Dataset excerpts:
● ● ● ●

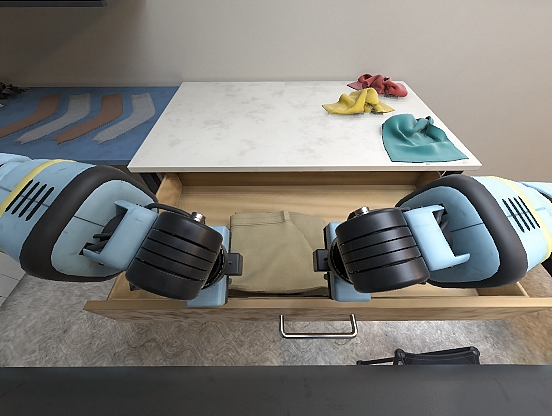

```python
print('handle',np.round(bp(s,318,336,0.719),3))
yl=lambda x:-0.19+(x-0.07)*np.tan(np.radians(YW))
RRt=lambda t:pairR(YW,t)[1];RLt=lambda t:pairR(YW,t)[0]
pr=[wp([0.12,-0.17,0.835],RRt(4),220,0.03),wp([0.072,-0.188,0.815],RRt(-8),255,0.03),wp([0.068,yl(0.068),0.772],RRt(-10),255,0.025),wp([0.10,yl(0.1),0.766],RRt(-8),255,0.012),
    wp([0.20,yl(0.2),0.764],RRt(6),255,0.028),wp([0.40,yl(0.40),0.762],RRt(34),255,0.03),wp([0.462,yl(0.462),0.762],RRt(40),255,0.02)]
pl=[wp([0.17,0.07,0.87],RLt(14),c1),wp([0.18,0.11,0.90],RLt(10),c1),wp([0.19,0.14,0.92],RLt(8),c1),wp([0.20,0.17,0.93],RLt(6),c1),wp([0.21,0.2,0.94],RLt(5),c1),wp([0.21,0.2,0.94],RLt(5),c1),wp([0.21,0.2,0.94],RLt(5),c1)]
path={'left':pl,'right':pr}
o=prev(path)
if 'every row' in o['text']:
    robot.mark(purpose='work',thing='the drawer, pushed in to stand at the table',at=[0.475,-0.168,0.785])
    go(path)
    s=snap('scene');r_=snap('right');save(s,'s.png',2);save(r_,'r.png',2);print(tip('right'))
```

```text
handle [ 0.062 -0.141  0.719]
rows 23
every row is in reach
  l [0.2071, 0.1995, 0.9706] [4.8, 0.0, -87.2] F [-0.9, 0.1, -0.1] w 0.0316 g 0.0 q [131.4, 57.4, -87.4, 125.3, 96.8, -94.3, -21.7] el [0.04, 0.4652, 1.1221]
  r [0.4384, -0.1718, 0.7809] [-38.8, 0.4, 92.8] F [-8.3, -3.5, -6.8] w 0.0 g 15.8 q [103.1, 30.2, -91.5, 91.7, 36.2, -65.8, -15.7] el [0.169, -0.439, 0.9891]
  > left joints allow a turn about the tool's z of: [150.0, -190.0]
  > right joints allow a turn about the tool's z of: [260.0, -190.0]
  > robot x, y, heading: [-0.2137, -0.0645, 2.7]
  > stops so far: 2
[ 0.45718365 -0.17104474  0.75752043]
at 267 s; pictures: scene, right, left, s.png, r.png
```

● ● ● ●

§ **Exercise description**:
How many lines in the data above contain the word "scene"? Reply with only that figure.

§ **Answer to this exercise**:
2